The future of biopharma investing
Other companies are applying a portfolio-theory approach to biopharma R&D with a broader strategy beyond pre-clinical R&D. Velocity Pharmaceutical Development (VPD), for example, is based on investing in underfunded or shelved drugs. VPD established a “project-focused company” around the asset. Similarly, Roivant Sciences, which incubates and launches new subsidiaries known as “Vants,” is pooling assets and has attracted some massive investments. As its first biopharma investment in August 2017, SoftBank Vision Fund made a $1.1 billion investment in Roivant Sciences, not its subsidiaries. Mereo BioPharma Group is another portfolio play that keeps development of clinical-phase assets under a single entity.
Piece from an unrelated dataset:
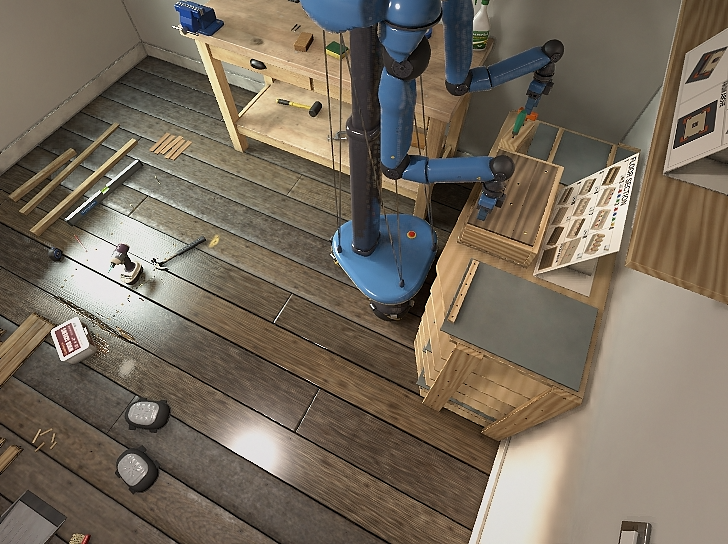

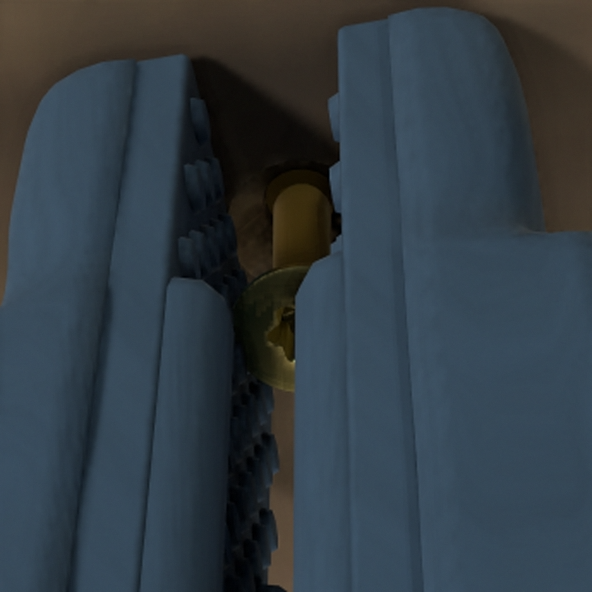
Looking ahead, as the portfolio-theory approach evolves we envision large pools of low-correlation risk assets combined with a more predictable financial return model, attracting huge new sources of capital from investors, even retail investors. This has the promise of fueling new drug development at earlier stages and solving medical challenges faster. These models also lend themselves to very sophisticated capital enhancements, such as leverage and securitization. We could be at the very beginning of a new investing strategy that may lead to major disruptions in traditional scientific investing as we know it.
Jennifer Friel Goldstein, BSE, MB, MBA, is the head of Silicon Valley Bank’s West Coast life science and healthcare practice. Andrew Olson, PhD, is a senior manager leading market research in support of Silicon Valley Bank’s life science practice.